Edward terkejut saat istrinya yang hilang ingatan tiba-tiba mengajukan gugatan cerai kepadanya.
Perempuan yang selama empat tahun ini selalu menjadikan Edward prioritas, kini berubah menjadi sosok yang benar-benar cuek terhadap apapun urusan Edward.
Perempuan itu bahkan tak peduli lagi meski Edward membawa mantan kekasihnya pulang ke rumah.
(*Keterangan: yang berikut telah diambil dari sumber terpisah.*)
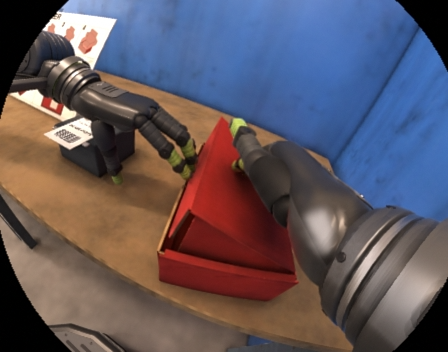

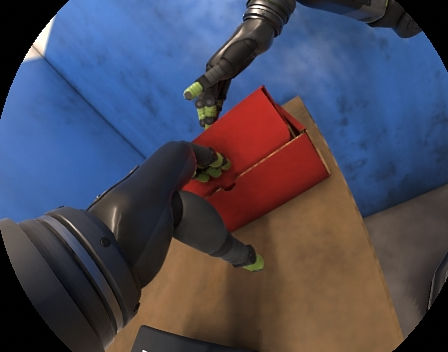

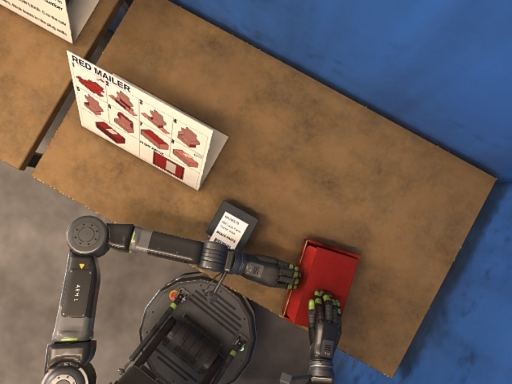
Padahal, dulunya sang istri selalu mengancam akan bunuh diri jika Edward ketahuan sedang bersama mantan kekasihnya itu.
Semua kini terasa berbeda. Dan, Edward baru menyadari bahwa cintanya ternyata perlahan telah tumbuh terhadap sang istri ketika perempuan itu kini hampir lepas dari genggaman.
Kini, sanggupkah Edward mempertahankan sang istri ketika cinta masa kecil perempuan itu juga turut ikut campur dalam kehidupan mereka?
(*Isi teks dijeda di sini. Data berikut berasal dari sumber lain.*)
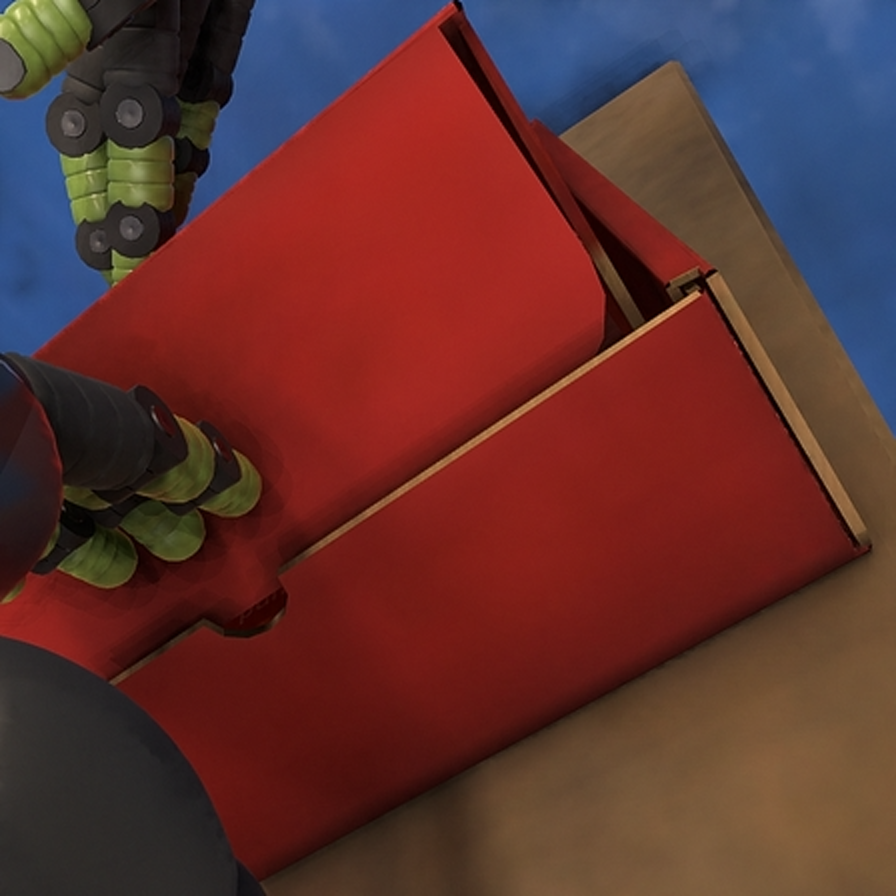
Karya ini diterbitkan atas izin NovelToon Itha Sulfiana, isi konten hanyalah pandangan pribadi pembuatnya, tidak mewakili NovelToon sendiri
Hari pertama
Hati yang berubah
"Hahahaha!!" Nana tertawa sumbang sampai air matanya keluar.
Cerita yang disampaikan Rossa sungguh membuatnya benar-benar tak habis pikir.
"Jadi, dulu aku sebodoh itu? Aku bahkan beberapa kali ingin bunuh diri hanya demi laki-laki itu?" lanjutnya.
"Ya, kamu memang sebodoh itu, Na! Kamu bahkan pernah menyayat nadi kamu sendiri hanya demi mencegah Edward berangkat keluar kota bersama Silva."
"Wow, bodoh sekali," sahut Nana dengan wajah melongo.
"Ekspresimu kenapa begitu, Na? Kamu bikin aku takut," ucap Rossa sambil bergidik ngeri.
Siapa tahu, otak Nana mengalami kerusakan yang cukup parah. Karena, kondisi Nana yang sekarang, sudah mirip seperti orang yang kehilangan kewarasan di mata Rossa.
"Na? Kamu hanya pura-pura lupa ingatan, kan?" tanya Rossa sambil menyentuh lengan Nana.
"Pura-pura?" Nana lagi-lagi melongo. "Astaga, kamu nggak percaya sama aku, Ros?"
"Bukan begitu," sangkal Rossa. "Hanya saja, trik seperti ini adalah keahlian kamu, Na. Siapa tahu, ini cara baru kamu untuk mendapatkan hatinya Edward."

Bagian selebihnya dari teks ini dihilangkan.